Il faut donc que la parole du couple mal aimé se fasse chair, il est tellement tard à l’horloge du temps politique. Le Président dirige presque par défaut. Sa mésentente publique avec son Premier ministre est une pointe acérée au talon de son régime. Les querelles de cabinet, la bataille des ego entre les « héritiers » et ceux qui estiment avoir désormais des droits en vertu de l’article 149-1 de la Constitution provoquent un certain émoi dans l’opinion publique. Tout se passe comme si nous étions en haute altitude dans une zone de turbulence et qu’une sale dispute avait éclaté entre le pilote et le copilote.

Il ne nous reste que le pilotage automatique, entre-temps des apprentis pilotes se bousculent au portillon pour prendre les commandes sans feuille de route clairement établie.

L’opposition politique toutes tendances confondues est pleine de « munitions » pour le combat politique. Le bilan de l’actuelle administration est attaquable sur tous les angles.

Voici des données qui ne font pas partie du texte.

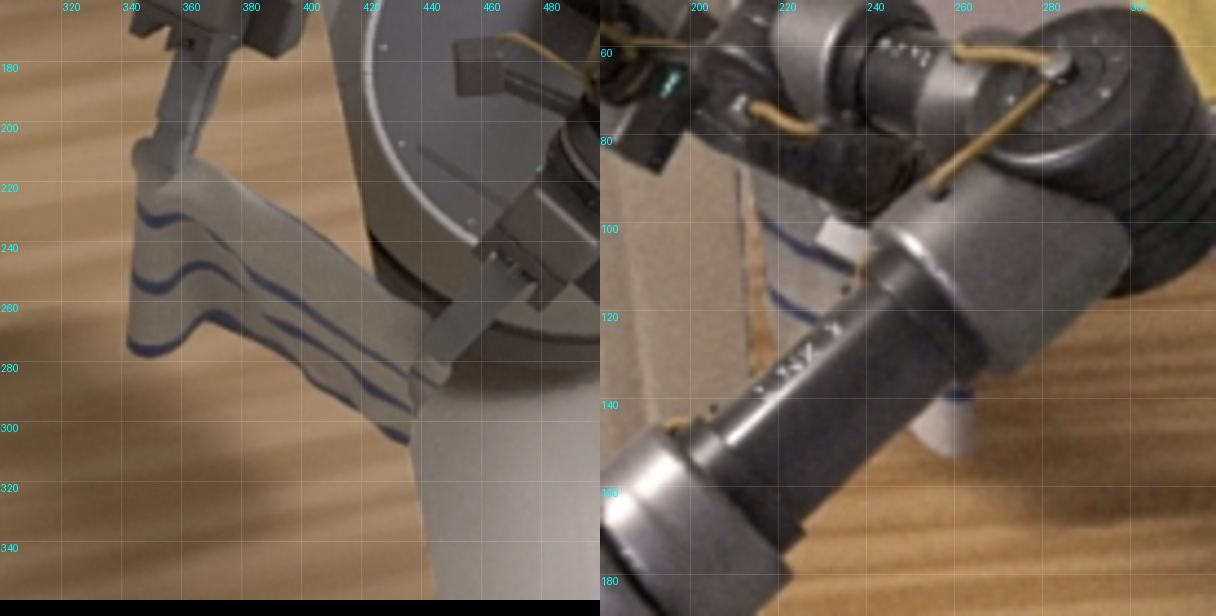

Toutefois, l’opposition devrait faire preuve de responsabilité dans sa lutte pour des « lendemains meilleurs ». La stratégie de la terre brûlée qui voit partir en fumée nos maigres investissements peut rendre « Pi ta Pi tris ». Tout triomphe sur un territoire en ruines ne peut qu’être qu’une victoire à la Pyrrhus !

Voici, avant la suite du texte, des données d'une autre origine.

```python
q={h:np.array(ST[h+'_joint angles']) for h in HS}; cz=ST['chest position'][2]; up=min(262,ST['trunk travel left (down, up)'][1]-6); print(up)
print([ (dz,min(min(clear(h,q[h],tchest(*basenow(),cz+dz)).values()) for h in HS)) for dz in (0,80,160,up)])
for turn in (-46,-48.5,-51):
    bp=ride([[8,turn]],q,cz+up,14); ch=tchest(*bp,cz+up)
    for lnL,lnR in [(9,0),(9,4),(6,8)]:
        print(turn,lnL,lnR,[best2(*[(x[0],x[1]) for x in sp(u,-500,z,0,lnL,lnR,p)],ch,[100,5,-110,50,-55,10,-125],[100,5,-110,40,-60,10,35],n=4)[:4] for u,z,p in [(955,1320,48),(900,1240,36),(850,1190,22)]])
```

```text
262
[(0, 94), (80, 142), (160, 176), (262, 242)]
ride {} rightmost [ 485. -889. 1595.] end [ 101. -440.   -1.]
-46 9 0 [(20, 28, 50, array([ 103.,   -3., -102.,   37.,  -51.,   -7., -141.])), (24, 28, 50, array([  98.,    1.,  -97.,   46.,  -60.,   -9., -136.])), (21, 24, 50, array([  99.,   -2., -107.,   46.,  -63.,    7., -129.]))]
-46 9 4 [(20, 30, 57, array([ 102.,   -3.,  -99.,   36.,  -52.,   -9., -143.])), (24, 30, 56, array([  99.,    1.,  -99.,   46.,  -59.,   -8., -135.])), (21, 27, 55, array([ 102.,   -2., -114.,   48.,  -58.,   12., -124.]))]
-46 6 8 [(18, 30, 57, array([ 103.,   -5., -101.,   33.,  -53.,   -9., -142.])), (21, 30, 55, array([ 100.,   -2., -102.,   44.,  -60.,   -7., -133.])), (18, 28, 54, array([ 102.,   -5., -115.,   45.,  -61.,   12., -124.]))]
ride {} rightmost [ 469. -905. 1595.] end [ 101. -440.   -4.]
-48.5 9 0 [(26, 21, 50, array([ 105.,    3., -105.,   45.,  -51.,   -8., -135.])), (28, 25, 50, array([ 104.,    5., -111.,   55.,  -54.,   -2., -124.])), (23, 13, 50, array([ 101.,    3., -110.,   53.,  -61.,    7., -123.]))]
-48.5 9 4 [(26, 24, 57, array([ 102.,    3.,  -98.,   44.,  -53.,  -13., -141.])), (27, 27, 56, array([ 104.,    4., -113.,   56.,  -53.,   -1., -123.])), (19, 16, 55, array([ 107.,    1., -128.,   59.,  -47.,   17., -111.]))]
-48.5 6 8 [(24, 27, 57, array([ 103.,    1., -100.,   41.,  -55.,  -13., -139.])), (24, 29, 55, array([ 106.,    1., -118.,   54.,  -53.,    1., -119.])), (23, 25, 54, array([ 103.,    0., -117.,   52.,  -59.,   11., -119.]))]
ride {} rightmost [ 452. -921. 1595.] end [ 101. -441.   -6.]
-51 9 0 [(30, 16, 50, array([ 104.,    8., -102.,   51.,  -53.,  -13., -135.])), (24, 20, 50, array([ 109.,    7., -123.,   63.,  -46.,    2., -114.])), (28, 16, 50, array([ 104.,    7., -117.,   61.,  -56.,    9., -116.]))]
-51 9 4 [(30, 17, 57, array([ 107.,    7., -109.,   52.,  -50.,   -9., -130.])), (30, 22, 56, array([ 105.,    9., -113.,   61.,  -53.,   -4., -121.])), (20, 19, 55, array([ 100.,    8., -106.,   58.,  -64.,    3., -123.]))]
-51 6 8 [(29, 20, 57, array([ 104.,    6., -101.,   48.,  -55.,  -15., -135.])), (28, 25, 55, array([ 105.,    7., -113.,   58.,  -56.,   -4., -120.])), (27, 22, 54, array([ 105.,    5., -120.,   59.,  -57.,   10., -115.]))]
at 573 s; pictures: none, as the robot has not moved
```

Nous avons besoin de plus en plus de femmes et d’hommes d’État, capables de valoriser le bien commun, respectueux de l’éthique et de la vie humaine. La crédibilité de nos femmes et hommes politiques passera par leur intelligence tactique à mener un combat épuisant dans un pays précaire.

Il faudra repenser Haïti. Faire le bilan désastreux qui remonte à l’érosion sûre et lente de notre économie. Depuis la destruction du cheptel porcin qui a fragilisé l’économie paysanne, la politique ultralibérale des années quatre-vingt sans filet de protection pour notre production nationale, en passant par le corset inutile des accords de Paris dans les années quatre-vingt-dix imposé par le FMI.


Beaucoup d’observateurs croient qu’il faudra prendre au mot le Premier ministre. D’autres craignent que le dialogue ne soit une arnaque de plus. Le mot a été si galvaudé qu’il sert de repoussoir.

L’indice de perception des élites est si nul qu’il faudra beaucoup travailler pour rétablir la confiance.

Il nous semble cependant qu’il faut donner un contenu à ce dialogue pour qu’il ne soit pas biaisé et enfin le rendre possible.

Même après de longues luttes révolutionnaires, le dialogue a fini par s’imposer en Indochine, au Salvador et ailleurs. Si nous pouvions sans malice et calculs politiciens nous engager sur cette voie, nous ferions l’économie de millions de victimes. Mais ceci reste un énorme défi tant le déficit de confiance est colossal.